IMPORTANT DATE IN TV HISTORY: June 14, 2015

PROGRAM ORIGINALLY AIRED ON THIS DATE: Silicon Valley, “Two Days of the Condor” (Season 2, Episode 10) [Stream on HBO GO]

WHY IT’S IMPORTANT: In its current fourth season, the cyclical nature of Silicon Valley‘s plotting has become fairly apparent. The Pied Piper guys create something awesome, see the very tip of the iceberg of success, have that success snatched away from them in some way, might have to lose the company, might have to sell the company, do sell the company, find a way to create something awesome within the new company, fight their way out of that new company’s straight jacket, see the very tip of the iceberg of success, and the cycle continues. This doesn’t make Silicon Valley a bad show — it still boasts a phenomenal cast and continually sends up corporate culture better than almost any other show on TV — but it does tend to make following along with/caring about the plot a little bit like running up to kick the football that Lucy Van Pelt is holding out for you.

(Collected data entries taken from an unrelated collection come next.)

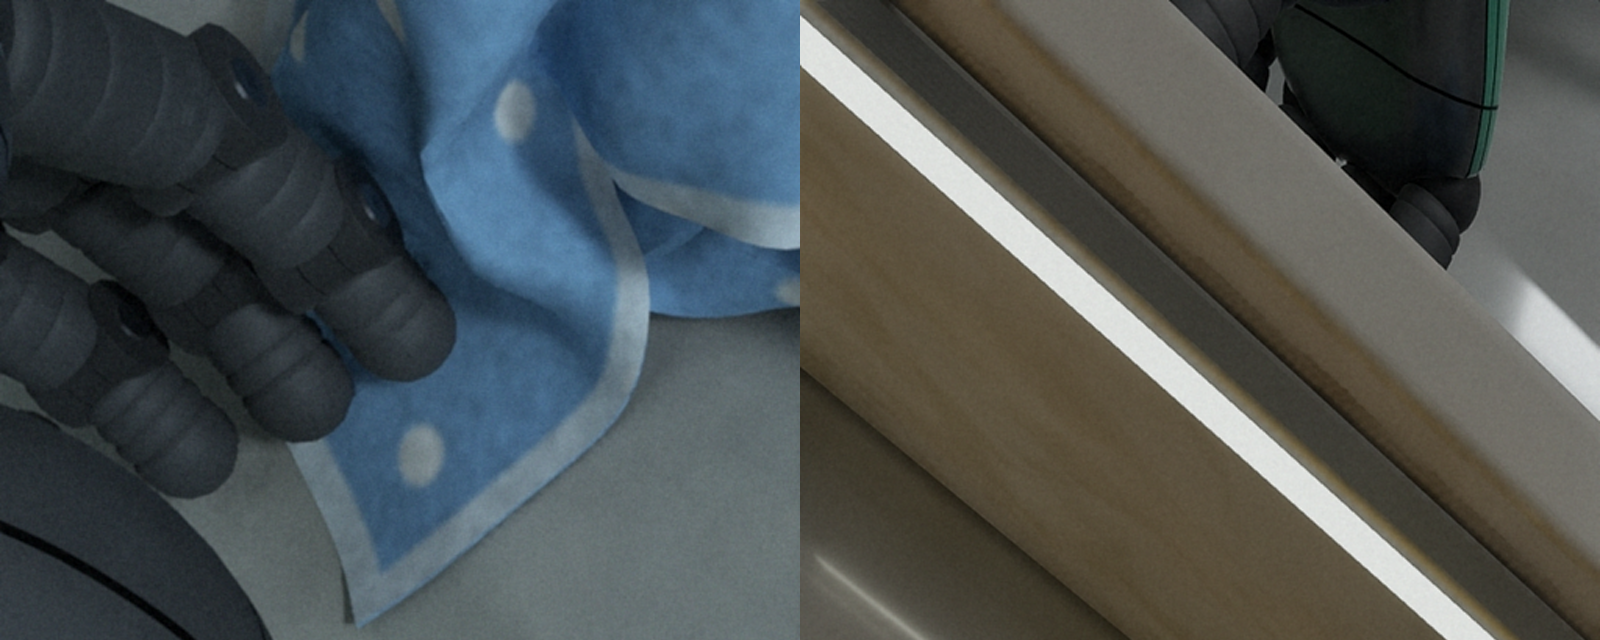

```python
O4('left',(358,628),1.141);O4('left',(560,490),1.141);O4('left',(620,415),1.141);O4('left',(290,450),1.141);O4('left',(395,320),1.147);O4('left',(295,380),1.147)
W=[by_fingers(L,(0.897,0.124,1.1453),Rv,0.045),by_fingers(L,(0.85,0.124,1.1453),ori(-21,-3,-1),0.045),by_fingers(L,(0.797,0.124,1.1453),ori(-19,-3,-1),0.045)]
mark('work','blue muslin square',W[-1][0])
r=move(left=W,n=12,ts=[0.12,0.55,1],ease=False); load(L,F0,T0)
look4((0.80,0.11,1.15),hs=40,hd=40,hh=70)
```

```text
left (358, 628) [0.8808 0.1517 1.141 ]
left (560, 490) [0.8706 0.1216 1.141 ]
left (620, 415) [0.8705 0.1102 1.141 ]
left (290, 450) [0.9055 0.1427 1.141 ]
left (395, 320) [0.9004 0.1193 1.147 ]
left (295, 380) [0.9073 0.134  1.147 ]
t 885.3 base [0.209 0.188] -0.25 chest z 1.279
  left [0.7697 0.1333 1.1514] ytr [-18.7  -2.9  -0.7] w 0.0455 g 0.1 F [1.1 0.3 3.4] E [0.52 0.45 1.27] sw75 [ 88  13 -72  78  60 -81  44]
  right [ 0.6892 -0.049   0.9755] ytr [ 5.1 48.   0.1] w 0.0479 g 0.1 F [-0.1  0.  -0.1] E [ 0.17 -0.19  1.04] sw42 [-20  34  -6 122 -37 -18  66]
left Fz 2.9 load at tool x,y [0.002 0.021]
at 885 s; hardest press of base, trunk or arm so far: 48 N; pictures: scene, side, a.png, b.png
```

But we didn’t always know this, and with naiveté comes some perks, including being able to enjoy some things that foreknowledge wouldn’t allow. One such perk was the second-season finale episode, “Two Days of the Condor,” which might represent Silicon Valley at its most triumphant, plot-wise. The culmination of a two-season arc that saw our heroes build the Pied Piper compression algorithm, only to have the reprehensible Gavin Belson (Matt Ross) claim it as Hooli intellectual property and attempt to sue it out from under Richard Hendricks (Thomas Middleditch) and his pals.

In the s2 finale, Richard is about to face the verdict in Gavin’s arbitration case (i.e. they’re certain to lose Pied Piper), while at the same time an injured mountain climber is live-streaming his life-threatening crisis over the Pied Piper livestream, an event that is both a showcase to the world of what the technology can do and yet at the same time a threat to overload the system. It’s a perfect Silicon Valley story in that it wrings comedy from the idea that in this world, success and failure are separated by a razor-thin line, and one can turn incredibly quickly into the other. (It’s also

This episode also includes perhaps my favorite scene from the series, where Jared (Zach Woods) tries to convince Erlich (T.J. Miller) that he won’t sell his home because the value of the work they’ve done in it is priceless.

The episode ramps up to a conclusion that I think you could fully call thrilling, as Richard gets a verdict he was not expecting, then has to race against time in order to rescind the order to kill the whole program. There’s a momentum to the episode that puts it on a higher plane and feels significant in a way that comedy finales often can’t seem to pull off. For thirty minutes there, Silicon Valley got to be Game of Thrones.